Не то чтобы хиппи много общались с Кэссиди; соседство Гинсберга чувствовалось гораздо больше. Скорее они усвоили самую суть его стиля через Проказников и Фестиваль путешествий.
Психоделическая лавка на Хэйт-стрит
Совершенно так же они воспринимали Лири, Хаксли и Алана Уоттса, усваивая из них то, что их как-то затрагивало, и отбрасывая остальное.
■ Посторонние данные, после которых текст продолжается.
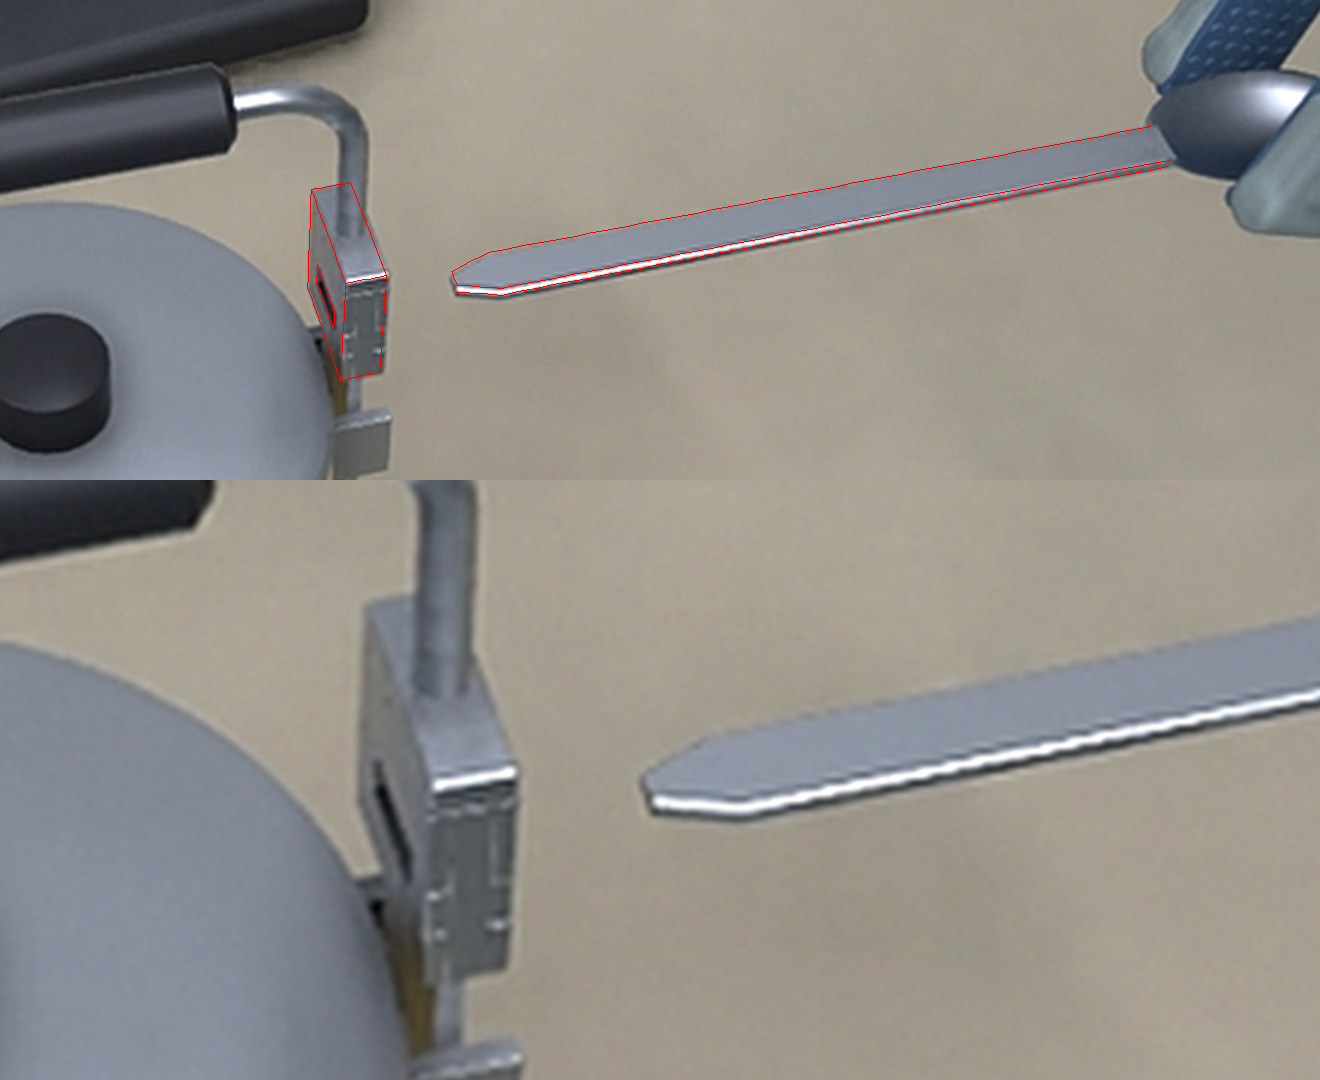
К примеру, когда какой-нибудь хиппи провозглашал: «я принадлежу к особой расе, не черной и не белой, к безымянной расе, которой еще, может быть, не существует» — это был отзвук романтического эволюционизма Хаксли, пропущенного через врезавшиеся в память отрывки из научно-фантастических саг, благоговейно хранившихся в каждой хипповской «хате». Когда они говорили, что жизнь это серия игр, а индивид — коллекция масок, защитных приемов и нередко стратегий самообмана, — вдумчивый наблюдатель не мог не вспомнить транзактную психологию Тима Лири; а залихватские выражения типа «мощный приход», бесспорно, восходили к удалой манере Кизи «Пройдешь ли ты Кислотный тест?».
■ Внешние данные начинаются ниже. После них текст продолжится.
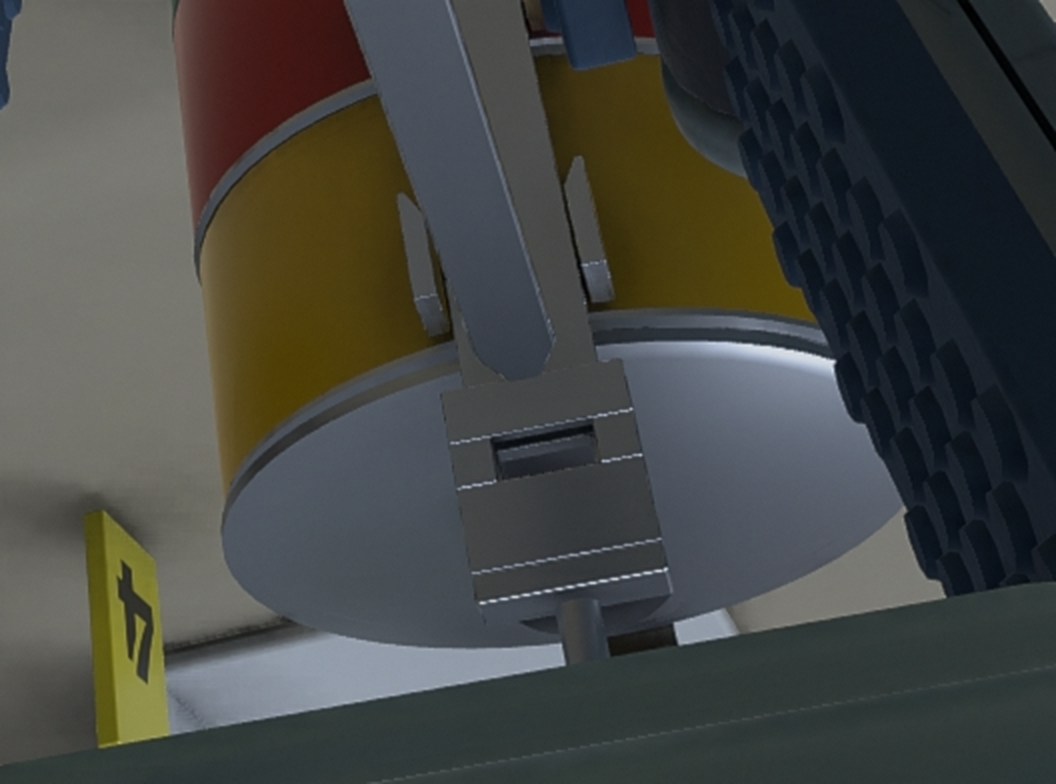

Тщательный анализ мог бы проследить обрывки всех этих влияний и в обычае хиппи отказываться от старых имен, заменяя их особыми психоделическими кличками: Фродо, Шоколадный Джордж, Варвар, Койот. Один хиппи так объяснял, почему он поменял свое имя: «Тот Плюшевый Мишка, которого ты видишь, это только фасад. Другое мое «я» зовут Гарольд. И сейчас внутри меня существует этот Гарольд. Он совсем крошечный, но он еще здесь. Когда ты поселяешься в Хэйте, ты выбираешь себе имя и строишь свою личность так, чтобы ему соответствовать. Я выстроил Плюшевого Мишку, но сейчас я расстаюсь с ним — слава Богу! — и скоро он исчезнет. Ты приходишь сюда, чтобы измениться, и окончательное, самое важное изменение наступает тогда, когда «ты» воображаемый и «ты» реальный сливаетесь воедино».
Если бы активистам из Беркли по какой-то причине пришлось выбирать один-единственный символ своей борьбы, они, скорее всего, остановились бы на изображении сжатого кулака — этом общепонятном символе гневного сопротивления.
А вот хиппи мечтали воздвигнуть на окраине Хэйта статую святого Франциска, чтобы эта огромная фигура, вырезанная из гигантской секвойи, с распростертыми руками встречала бы пилигримов, вступающих в столицу Новой Эры.
Эта мечта отдавала чем-то средневековым — и действительно, паломничество в Хэйт-Эшбери тем Летом Любви чем-то походило на паломничество в средневековый Париж XII века. Такая же ошеломляющая экзотика и пестрая суматоха. «Всего одна длинная улица, Хэйт-стрит, битком набита «фриками», одетыми в самые немыслимые костюмы… одни пострижены под могавков, другие прогуливаются в адмиральской форме». И за всем этим тот же самый всепоглощающий интерес к мистике. «В Хэйте, по крайней мере, полторы тысячи святых, — утверждал один хиппи. — Святых, блаженных, то есть, я хочу сказать — всяких, разного возраста и пола. Кому-то из них 70 лет, кому-то 15, а кого-то катают в колясочках». На местном жаргоне эти святые назывались «основными».